Ten years ago I was in my second decade of teaching alignment informed yoga classes heavily influenced by my years of practicing with teachers who had studied with BKS Iyengar.
So when a student described a workshop she had attended – a workshop about something called ‘yin yoga’ where poses were held for minutes at a time and any thought of alignment was tossed out the window – I’ll admit to feeling annoyed. No alignment cues? Impossible! Unsafe! Ridiculous! But I was also intrigued and when the opportunity presented itself I hauled my yin-curious self to the nearest Paul Grilley workshop.
Midway through the first day, from the back of the room I called out, “But what about alignment?” He looked at me, smiled, and then gazed out across his rapt audience. It was the yoga equivalent to Jesus’s Sermon on the Mount and Grilley’s first beatitude might as well have been: ‘Blessed are those who study yin and forgo alignment, for they shall learn that alignment is about aesthetics’.
The moment blew my little yoga brain into pieces and was the catalyst that changed forever how I teach.
Until that moment I had never considered the obvious. That although we are all made up of the same components – bones, muscle, connective tissue and so on – those components will differ in length, width, tensile strength, yield strength, efficiency and power depending on the gene pool in which we swim and our lifestyle. We’re sort of like cars, I guess. A Maserati does not drive like a Mini Cooper. A car that has its oil changed and tires checked does not drive like a car that hasn’t seen the inside of a garage for fifty thousand miles.
In other words, we are all different.
In other words, alignment is about aesthetics. Kinda. Some alignment cues are about safety, too, and that’s something we shouldn’t forget.
A decade ago I returned home from that weekend workshop questioning if everything I’d ever believed about asana was wrong.

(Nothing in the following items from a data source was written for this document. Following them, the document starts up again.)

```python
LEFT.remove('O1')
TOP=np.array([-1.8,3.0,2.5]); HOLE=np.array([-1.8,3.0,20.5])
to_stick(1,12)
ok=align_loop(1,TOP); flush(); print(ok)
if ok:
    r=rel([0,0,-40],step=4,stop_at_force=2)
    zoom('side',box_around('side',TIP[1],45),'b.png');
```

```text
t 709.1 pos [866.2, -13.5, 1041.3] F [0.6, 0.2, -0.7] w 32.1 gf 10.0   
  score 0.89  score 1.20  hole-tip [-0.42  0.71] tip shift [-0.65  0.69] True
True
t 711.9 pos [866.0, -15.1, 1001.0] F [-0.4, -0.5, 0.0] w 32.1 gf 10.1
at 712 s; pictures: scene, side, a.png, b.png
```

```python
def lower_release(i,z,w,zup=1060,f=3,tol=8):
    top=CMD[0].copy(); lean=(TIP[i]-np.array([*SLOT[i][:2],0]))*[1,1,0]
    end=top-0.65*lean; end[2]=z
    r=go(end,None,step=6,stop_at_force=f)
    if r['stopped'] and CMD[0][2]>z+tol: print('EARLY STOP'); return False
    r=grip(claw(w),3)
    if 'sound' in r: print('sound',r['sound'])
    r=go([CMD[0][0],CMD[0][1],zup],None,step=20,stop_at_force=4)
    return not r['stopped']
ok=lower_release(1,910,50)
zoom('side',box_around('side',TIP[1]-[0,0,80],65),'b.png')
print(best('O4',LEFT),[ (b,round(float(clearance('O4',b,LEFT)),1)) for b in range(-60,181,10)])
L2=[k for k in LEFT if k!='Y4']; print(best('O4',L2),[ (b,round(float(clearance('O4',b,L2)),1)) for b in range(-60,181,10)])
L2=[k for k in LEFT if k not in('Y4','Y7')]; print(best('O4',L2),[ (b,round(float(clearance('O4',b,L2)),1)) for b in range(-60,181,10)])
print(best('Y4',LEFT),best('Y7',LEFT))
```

The answer, of course, was ‘no’, but maybe it was time to reevaluate my attachment to the philosophy around alignment I’d studied for so long. I had never considered that there might be another way to move through an asana practice. To move through space. For so many years on my yoga journey there was only one ‘right’ way to practice.
But that’s not true.
Every beautiful human moving through a series of yoga postures is having an experience unique to their body, their mind set, their belief system.
As teachers, we should remember that.